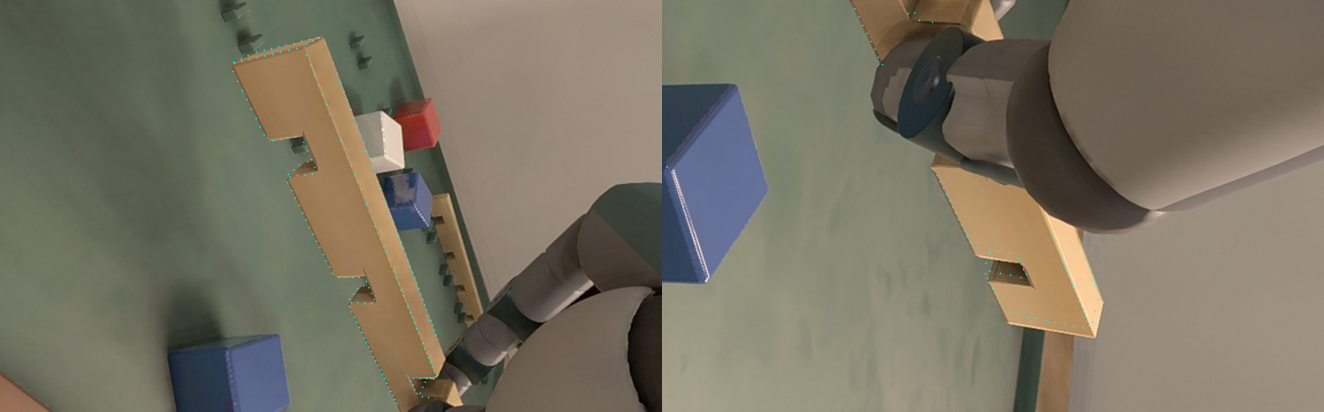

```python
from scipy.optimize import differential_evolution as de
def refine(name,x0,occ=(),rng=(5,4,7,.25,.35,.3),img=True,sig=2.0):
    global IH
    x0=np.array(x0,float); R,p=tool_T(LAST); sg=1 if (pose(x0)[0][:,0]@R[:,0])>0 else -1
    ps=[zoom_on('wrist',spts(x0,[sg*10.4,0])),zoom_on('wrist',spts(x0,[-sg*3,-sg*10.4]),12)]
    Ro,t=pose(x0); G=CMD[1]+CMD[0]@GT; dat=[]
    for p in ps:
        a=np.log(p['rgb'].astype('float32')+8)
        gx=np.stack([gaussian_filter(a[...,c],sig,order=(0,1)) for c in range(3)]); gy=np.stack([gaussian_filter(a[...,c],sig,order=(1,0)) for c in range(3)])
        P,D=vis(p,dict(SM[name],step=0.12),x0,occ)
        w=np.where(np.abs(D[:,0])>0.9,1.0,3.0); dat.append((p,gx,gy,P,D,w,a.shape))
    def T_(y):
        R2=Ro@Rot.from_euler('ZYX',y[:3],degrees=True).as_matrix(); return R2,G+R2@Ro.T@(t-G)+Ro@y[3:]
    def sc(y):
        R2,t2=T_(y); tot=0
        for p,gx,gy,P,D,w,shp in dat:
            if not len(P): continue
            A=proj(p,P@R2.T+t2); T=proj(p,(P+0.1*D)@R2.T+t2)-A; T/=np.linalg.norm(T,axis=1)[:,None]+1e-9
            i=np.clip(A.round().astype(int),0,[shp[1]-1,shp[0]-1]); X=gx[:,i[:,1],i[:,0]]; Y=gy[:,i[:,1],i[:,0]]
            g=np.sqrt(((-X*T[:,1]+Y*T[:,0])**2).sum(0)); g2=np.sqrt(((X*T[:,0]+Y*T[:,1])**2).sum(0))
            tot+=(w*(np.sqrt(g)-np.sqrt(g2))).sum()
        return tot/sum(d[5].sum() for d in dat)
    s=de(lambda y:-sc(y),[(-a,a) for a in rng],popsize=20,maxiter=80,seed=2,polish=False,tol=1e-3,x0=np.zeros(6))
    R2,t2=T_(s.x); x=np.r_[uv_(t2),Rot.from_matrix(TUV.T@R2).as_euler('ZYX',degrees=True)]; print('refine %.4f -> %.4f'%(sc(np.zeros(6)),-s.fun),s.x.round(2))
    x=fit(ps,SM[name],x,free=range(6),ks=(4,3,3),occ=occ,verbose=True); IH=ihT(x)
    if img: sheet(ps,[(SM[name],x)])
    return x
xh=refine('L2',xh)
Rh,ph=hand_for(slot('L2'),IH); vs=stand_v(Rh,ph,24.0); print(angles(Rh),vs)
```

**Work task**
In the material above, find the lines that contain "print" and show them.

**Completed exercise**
    R2,t2=T_(s.x); x=np.r_[uv_(t2),Rot.from_matrix(TUV.T@R2).as_euler('ZYX',degrees=True)]; print('refine %.4f -> %.4f'%(sc(np.zeros(6)),-s.fun),s.x.round(2))
Rh,ph=hand_for(slot('L2'),IH); vs=stand_v(Rh,ph,24.0); print(angles(Rh),vs)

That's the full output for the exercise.